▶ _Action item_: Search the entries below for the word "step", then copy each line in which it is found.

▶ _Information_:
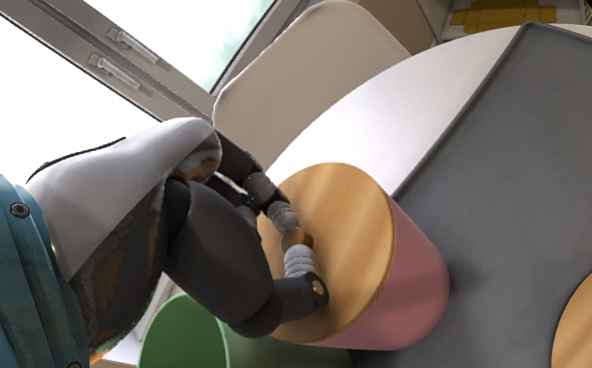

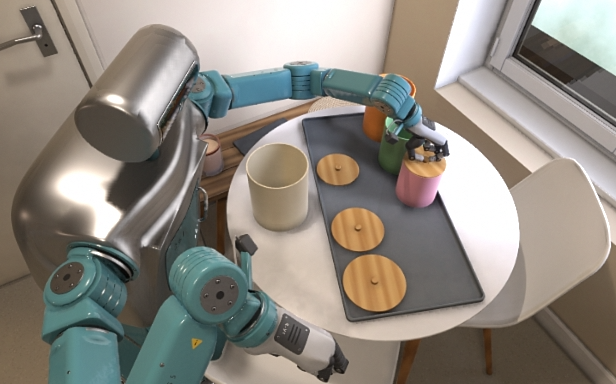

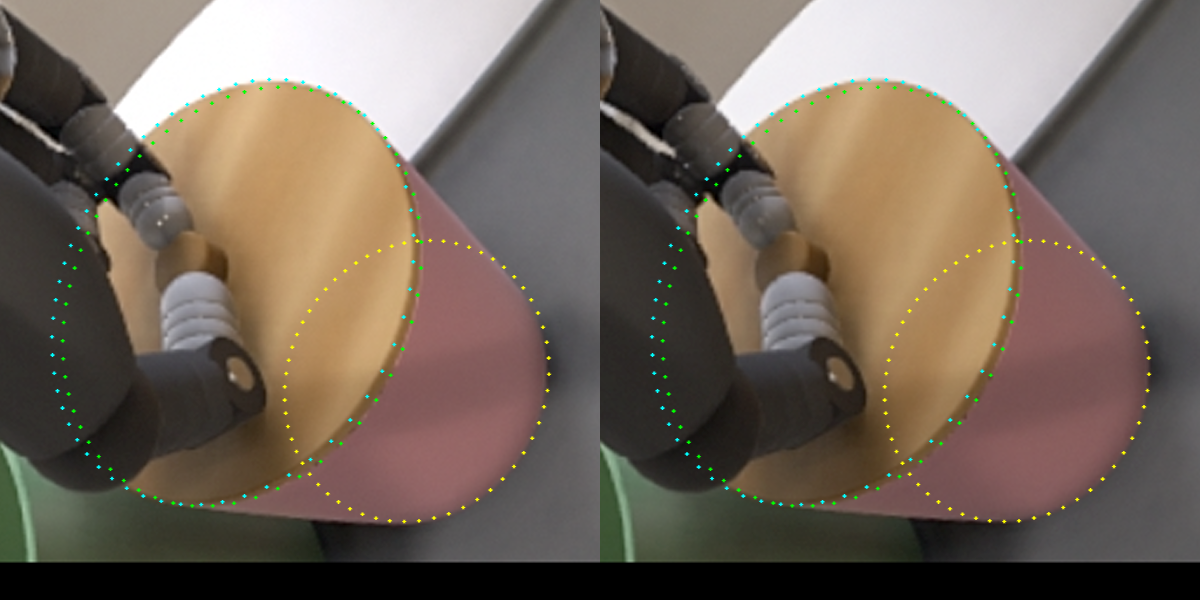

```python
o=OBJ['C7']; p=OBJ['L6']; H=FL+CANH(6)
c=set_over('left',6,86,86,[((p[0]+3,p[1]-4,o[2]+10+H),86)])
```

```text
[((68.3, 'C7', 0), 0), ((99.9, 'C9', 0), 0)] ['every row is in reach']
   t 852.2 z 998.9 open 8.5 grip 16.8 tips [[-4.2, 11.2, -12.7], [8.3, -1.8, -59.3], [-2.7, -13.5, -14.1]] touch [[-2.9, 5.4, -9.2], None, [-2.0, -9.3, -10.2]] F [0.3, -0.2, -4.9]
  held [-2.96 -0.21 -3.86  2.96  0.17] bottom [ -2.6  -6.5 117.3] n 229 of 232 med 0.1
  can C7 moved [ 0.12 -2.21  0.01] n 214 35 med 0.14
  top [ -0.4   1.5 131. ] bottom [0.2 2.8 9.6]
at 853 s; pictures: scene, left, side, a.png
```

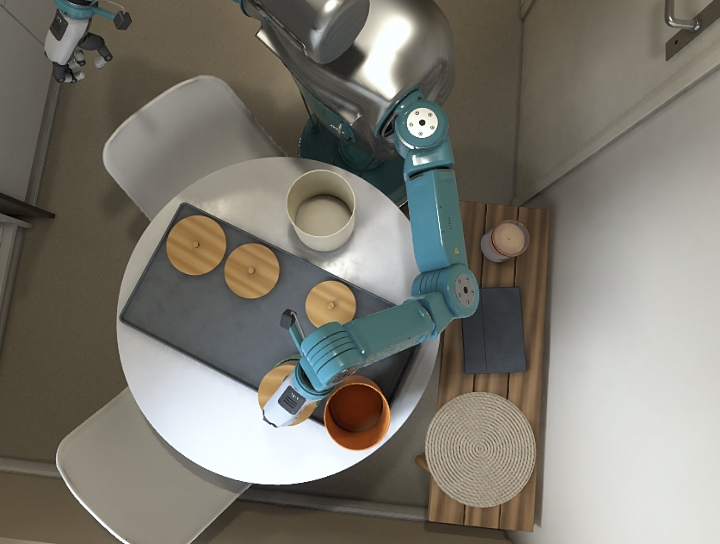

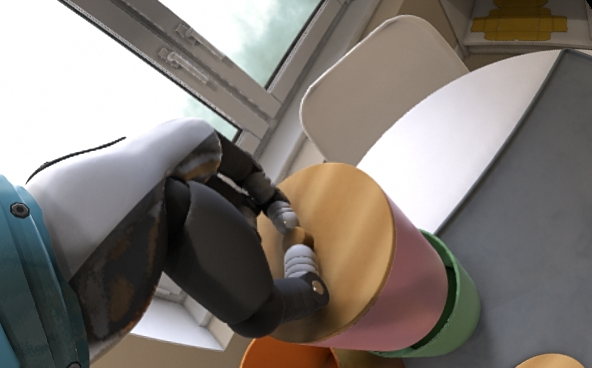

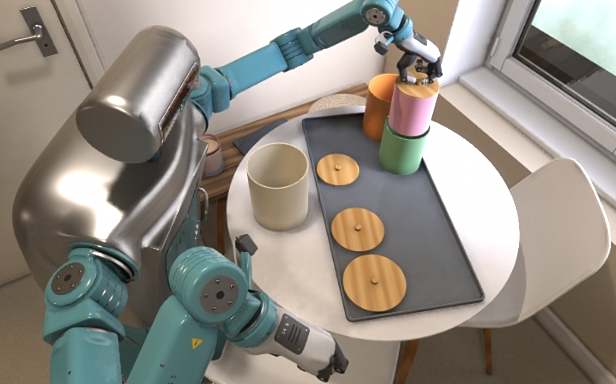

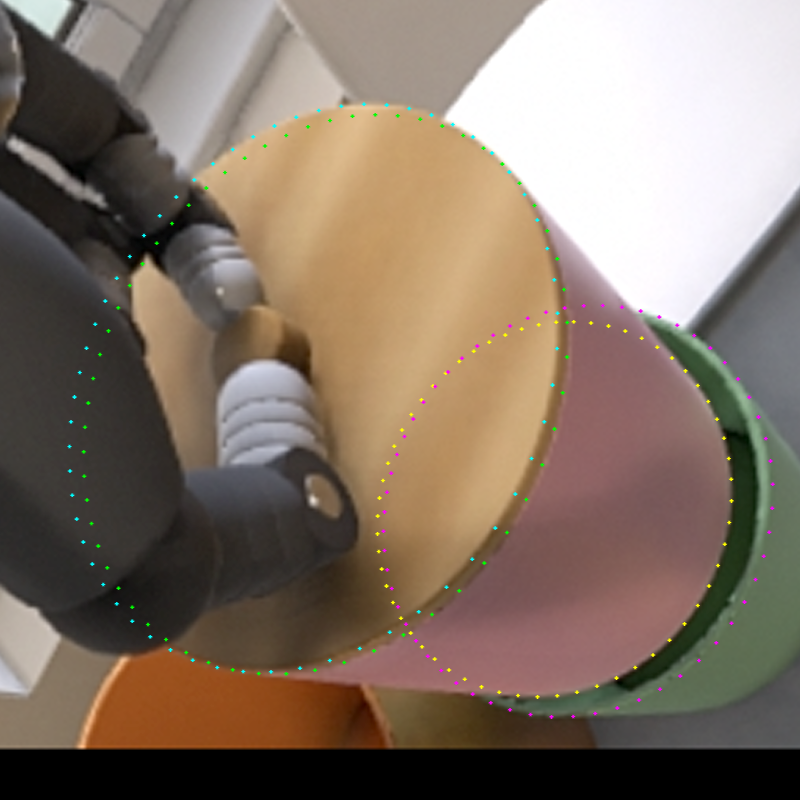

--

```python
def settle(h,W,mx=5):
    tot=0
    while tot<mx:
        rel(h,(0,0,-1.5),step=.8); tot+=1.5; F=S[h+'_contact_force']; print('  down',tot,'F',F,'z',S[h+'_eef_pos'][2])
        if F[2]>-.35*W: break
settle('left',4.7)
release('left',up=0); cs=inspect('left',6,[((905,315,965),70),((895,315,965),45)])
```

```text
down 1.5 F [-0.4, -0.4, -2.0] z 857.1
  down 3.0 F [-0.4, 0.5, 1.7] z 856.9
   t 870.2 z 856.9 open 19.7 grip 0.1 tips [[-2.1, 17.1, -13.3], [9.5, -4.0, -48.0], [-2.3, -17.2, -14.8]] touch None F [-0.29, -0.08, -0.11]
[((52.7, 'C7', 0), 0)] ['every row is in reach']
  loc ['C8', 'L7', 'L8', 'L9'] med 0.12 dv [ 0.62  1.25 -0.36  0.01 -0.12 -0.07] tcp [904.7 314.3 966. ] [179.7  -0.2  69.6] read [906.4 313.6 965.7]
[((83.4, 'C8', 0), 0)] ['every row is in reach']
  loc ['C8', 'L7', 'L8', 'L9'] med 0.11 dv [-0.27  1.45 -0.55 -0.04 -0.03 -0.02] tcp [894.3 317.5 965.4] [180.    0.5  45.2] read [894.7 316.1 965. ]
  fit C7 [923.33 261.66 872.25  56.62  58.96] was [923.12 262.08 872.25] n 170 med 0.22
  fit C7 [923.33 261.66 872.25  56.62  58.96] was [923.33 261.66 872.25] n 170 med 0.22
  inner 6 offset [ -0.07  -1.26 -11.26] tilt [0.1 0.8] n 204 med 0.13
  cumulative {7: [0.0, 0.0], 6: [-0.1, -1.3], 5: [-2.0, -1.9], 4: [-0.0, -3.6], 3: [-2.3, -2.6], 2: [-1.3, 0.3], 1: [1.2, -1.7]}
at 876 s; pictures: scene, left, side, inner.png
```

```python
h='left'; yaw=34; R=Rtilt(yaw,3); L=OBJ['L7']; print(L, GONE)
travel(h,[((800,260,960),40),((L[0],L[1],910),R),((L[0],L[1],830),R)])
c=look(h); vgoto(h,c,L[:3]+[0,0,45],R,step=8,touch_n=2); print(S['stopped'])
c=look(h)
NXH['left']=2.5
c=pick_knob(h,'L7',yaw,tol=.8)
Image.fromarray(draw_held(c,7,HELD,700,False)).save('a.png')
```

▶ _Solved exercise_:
        rel(h,(0,0,-1.5),step=.8); tot+=1.5; F=S[h+'_contact_force']; print('  down',tot,'F',F,'z',S[h+'_eef_pos'][2])
c=look(h); vgoto(h,c,L[:3]+[0,0,45],R,step=8,touch_n=2); print(S['stopped'])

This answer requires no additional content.